This weekend I took a truckload of my mother’s junk to the Falmouth town dump. Inside the gate is a Quonset hut with a sign saying “Pick of the Litter.” You can leave stuff that has a second life there. I had a bunch of plastic bins, a kid’s rocking chair, and a stag head whose taxidermy had come apart at the seams. Also two cots. As I came up, a woman came over to ask for the rocking chair. Then a guy wanted the deer head. Said he’d never shot a buck. I saw a few families standing near the hut, waiting to land on the cots. But shy, ashamed.
I didn’t see any signs of want, hanging out in the scientific community my parents go to. People seemed to be leading their good lives, undisturbed.
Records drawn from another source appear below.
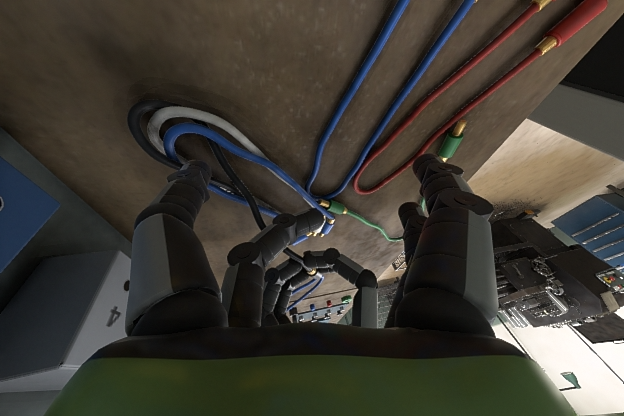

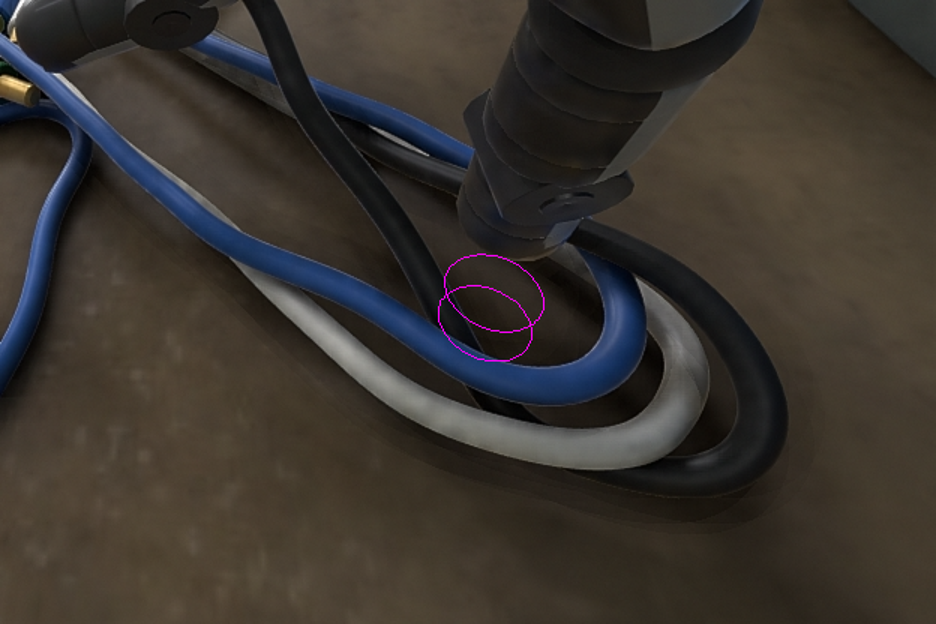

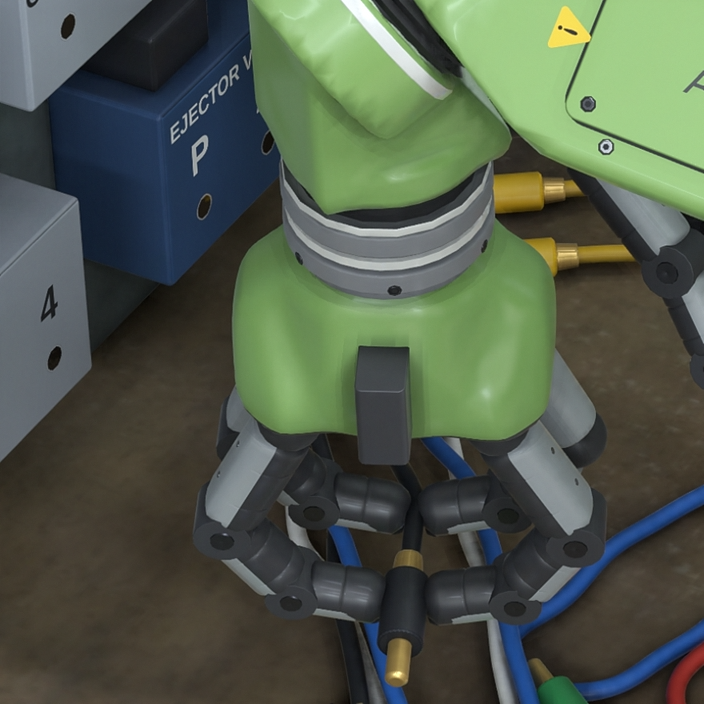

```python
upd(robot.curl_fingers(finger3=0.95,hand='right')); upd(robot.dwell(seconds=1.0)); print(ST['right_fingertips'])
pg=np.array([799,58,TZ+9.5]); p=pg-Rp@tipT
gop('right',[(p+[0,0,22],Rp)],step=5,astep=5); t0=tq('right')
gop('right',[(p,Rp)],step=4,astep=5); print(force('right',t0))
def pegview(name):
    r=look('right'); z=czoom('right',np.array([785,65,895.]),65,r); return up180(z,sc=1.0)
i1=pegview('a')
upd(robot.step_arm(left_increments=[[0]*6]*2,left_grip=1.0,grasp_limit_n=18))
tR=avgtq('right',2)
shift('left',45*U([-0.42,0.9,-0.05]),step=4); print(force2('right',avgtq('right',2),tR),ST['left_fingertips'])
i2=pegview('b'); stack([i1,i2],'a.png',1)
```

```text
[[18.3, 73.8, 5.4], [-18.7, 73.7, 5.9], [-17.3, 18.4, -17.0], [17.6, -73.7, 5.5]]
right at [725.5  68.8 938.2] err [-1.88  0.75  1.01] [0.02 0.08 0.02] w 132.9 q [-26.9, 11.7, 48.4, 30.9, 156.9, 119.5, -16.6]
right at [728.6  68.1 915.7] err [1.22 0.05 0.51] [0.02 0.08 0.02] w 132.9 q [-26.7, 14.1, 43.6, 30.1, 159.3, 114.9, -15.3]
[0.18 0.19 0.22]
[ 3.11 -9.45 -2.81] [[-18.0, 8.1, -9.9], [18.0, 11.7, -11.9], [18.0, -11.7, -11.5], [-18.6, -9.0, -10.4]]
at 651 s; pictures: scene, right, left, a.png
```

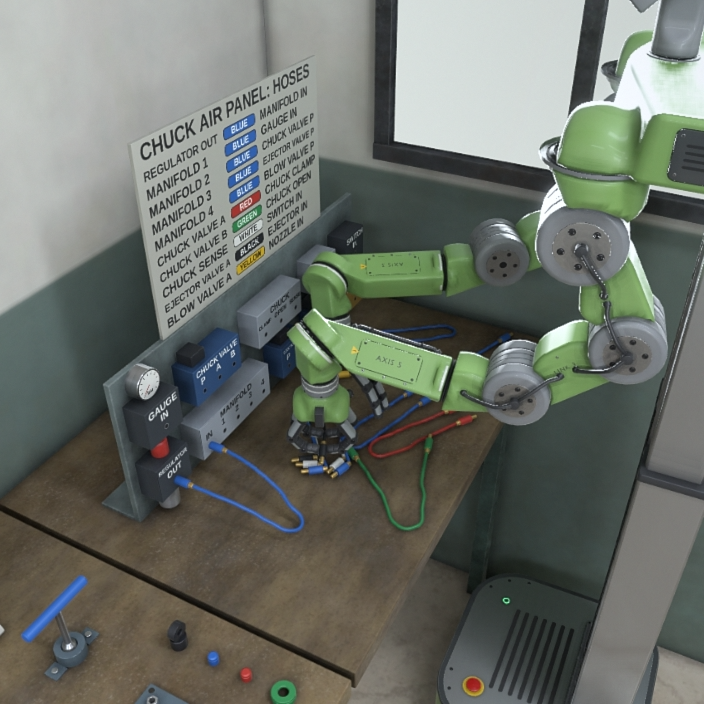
Driving out of town I saw a line of SUVs trying to get in.
I know the gas prices are kicking a lot of people in the behind. And I don’t like filling my heating oil tank for $1000 a pop, I’m going to keep the heat down even more this winter. My grocery bills are way high. But I sense the atmosphere of hard times more than I experience it personally; I have to admit I’m not that hurt by the gas prices. I’m not one of the people they do stories about on television. And I didn’t see any of those people on my vacation, till I got to Pick of the Litter. My wife’s good friend is in France right now, I’m planning a trip to the Mid East.
What’s the point? I sense that the big gulf between globalized rich and poor in our society is playing itself out in this economic crisis. The bad times are hurting the middle class, such as it is, the working class, on down. But a lot of people aren’t deeply affected–including most corporate journalists. I wish the networks would report on that. Who’s not getting hurt? How big is this class of which I’m a part? And isn’t it Obama’s base?